A last-minute dash to the shops for gifts

16:00, Dec 23 2012
Andy Salisbury, with 10-month-old son Raffa, does last-minute Christmas shopping.
LEAVING IT LATE: Andy Salisbury, with 10-month-old son Raffa, does last-minute Christmas shopping.

Ten-month-old Raffa Salisbury is over the moon about celebrating his first Christmas, dad Andy reckons.

After emigrating 20 years ago, the Liverpool native now lives in the Wellington suburb of Melrose with wife Jo and says his little Liverpudlian Kiwi rates his first festivities highly.

"He's on a bloody cloud nine at the moment - it's like he's just had a bottle of tomato sauce," Mr Salisbury said.

The family were part of a stream of tardy Christmas shoppers rushing for presents yesterday at Lyall Bay's Warehouse.

Mr Salisbury blamed his last-minute shopping on the demands of work and lifestyle. "It's been a madhouse day today," he said.

Another late shopper who said she was usually organised and would have had her Christmas tree stocked by now was Bridget White of Miramar. The snag she hit this year was shopping solo in an effort to protect the yuletide faith of her young children.


Both youngsters were "very excited", although Molly, 7, seemed to be getting cynical in her old age.

"She's a bit more switched on. She says she believes in Santa because she knows she'll get stuff.
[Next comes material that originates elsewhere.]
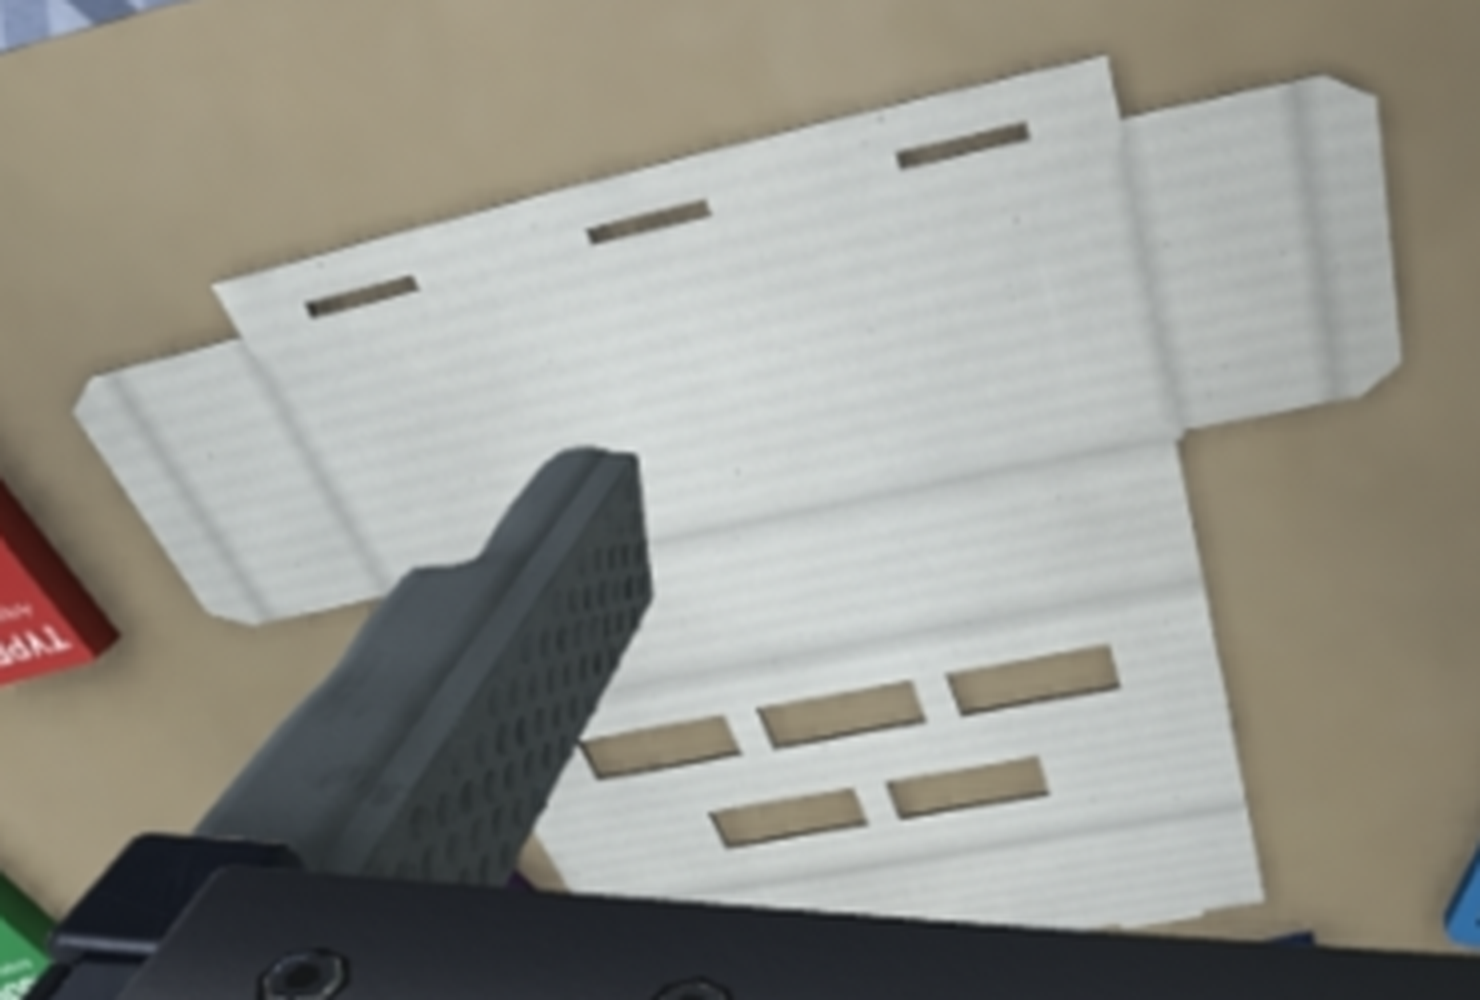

She's just playing along."

Mrs White's son Henry, 5, is keeping the faith, both in Father Christmas as well as fellow figment the Tooth Fairy.

Retail spending in the capital has been merrier than last Christmas, with Wellingtonians spending $10.5 million more this December, especially on bubbly and new carpets.

Total retail spending in the capital rose from $320.8m last year to $331.3m in the three weeks ending December 20, according to the latest figures from electronic transactions processor Paymark.

Paymark, which processes more than three-quarters of electronic transactions in retail, said last week that national spending through its network from November 30 to December 20 totalled just over $3.2 billion - $148.7m, or almost 5 per cent, more than the same period last year.

Nationwide, people spent less on books, electronics and sporting gear, but more on clothing, eating out and whiteware.